Editorial: Secuestro de capitales sin causa lícita aparente

Pocas medidas son tan eficaces para combatir el crimen organizado y, en particular, el narcotráfico, como privar a los malhechores de sus ganancias. Por eso la reforma de la Ley contra la Delincuencia Organizada para permitir el secuestro de capitales surgidos sin causa lícita aparente merece aprobación legislativa.

La reforma autoriza inmovilizar propiedades, autos y cuentas bancarias, entre otros, para luego exigir a los propietarios justificar su origen lícito. Es una potestad extraordinaria, tanto por la inversión de la carga de la prueba como por su aplicación ante causam (la administración tendrá un plazo de 30 días a partir de la notificación al afectado o la ejecución de la diligencia para presentar la denuncia formal) e inaudita altera pars (sin escuchar a la otra parte).

Pero así como la privación de las ganancias del ilícito es de gran trascendencia para combatir las peores formas de delincuencia, los perjuicios derivados de una aplicación errónea o arbitraria de semejantes facultades pueden ser irreparables para una persona inocente a quien, por ejemplo, se le corta el flujo de ingresos de una operación financiera mientras justifica el origen del capital.

Por eso coincidimos con las acertadas sugerencias de la Unión Costarricense de Cámaras y Asociaciones del Sector Empresarial Privado (Uccaep) sobre las garantías necesarias para el ejercicio de las facultades previstas en la reforma, especialmente las relativas a las entidades legitimadas para solicitar al Juzgado Contencioso-Administrativo y Civil de Hacienda la toma de medidas anticipadas y provisionales de aseguramiento, secuestro, conservación y verificación de bienes.

La Uccaep considera, con razón, que la potestad de pedir el secuestro debe ser exclusiva del Ministerio Público y no de las otras tres instituciones designadas en el proyecto de ley: la Contraloría General de la República, el Ministerio de Hacienda y el Instituto Costarricense sobre Drogas (ICD).
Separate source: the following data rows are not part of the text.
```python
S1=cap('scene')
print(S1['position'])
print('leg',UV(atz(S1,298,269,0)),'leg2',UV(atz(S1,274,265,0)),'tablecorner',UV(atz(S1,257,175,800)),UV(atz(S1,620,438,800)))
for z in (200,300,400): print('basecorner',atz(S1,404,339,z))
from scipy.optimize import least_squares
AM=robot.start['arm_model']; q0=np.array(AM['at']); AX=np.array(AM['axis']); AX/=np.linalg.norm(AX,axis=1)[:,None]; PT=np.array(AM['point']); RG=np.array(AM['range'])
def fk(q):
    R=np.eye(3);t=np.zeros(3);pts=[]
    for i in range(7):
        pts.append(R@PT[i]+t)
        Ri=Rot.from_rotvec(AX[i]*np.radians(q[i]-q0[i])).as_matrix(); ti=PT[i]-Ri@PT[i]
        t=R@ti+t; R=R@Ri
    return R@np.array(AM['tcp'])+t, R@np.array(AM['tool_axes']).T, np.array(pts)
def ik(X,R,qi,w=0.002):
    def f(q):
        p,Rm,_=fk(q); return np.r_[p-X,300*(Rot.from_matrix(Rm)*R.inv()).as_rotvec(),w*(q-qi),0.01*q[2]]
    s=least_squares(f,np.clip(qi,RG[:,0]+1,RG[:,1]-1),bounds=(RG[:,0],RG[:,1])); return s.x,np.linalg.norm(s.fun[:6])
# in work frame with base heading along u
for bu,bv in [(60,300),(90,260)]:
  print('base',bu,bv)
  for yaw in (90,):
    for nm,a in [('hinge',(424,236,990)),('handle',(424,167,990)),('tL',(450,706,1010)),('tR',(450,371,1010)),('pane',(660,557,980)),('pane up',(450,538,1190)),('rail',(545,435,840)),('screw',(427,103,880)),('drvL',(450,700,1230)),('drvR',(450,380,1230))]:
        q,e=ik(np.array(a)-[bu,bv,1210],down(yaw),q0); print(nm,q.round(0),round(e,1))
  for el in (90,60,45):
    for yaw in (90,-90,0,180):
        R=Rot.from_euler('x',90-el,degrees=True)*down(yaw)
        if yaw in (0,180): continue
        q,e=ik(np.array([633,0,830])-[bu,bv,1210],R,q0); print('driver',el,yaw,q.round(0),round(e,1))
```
Los últimos dos dependen del Poder Ejecutivo y, en determinadas circunstancias, pueden ser instrumentalizados para perseguir adversarios políticos.

La Contraloría, por su parte, tiene funciones bien definidas por ley y totalmente ajenas a la ejecución de medidas propias de la lucha contra el crimen organizado. Cuando detecta un delito, acude al Ministerio Público para denunciarlo. Este último es la única autoridad acusatoria del Estado, y de conformidad con su Ley Orgánica tiene una independencia funcional que sirve de garantía al ejercicio objetivo e imparcial de atribuciones como las concedidas por la reforma.

La Fiscalía tiene la función de requerir a los tribunales la aplicación de la ley y hacer la investigación preparatoria, para lo cual cuenta con el auxilio del Organismo de Investigación Judicial. La congruencia de esas funciones específicas con las facultades creadas por la reforma es tan evidente como la falta de armonía con los objetivos fijados por ley a las otras tres instituciones.

Nada impide, por otra parte, a la Contraloría, Hacienda, el ICD o cualquier otra dependencia comunicar a la Fiscalía sus sospechas sobre el origen de un capital determinado. Ese es el procedimiento seguido en la actualidad cuando el Ministerio detecta un fraude fiscal, la Contraloría descubre una malversación de fondos o el ICD observa una operación de lavado de capitales. No hay razón para correr el riesgo de abuso o mala aplicación de las nuevas potestades. Hacerlo poco contribuye a alcanzar el objetivo de combatir el crimen organizado y abre, en cambio, el portillo para otros males.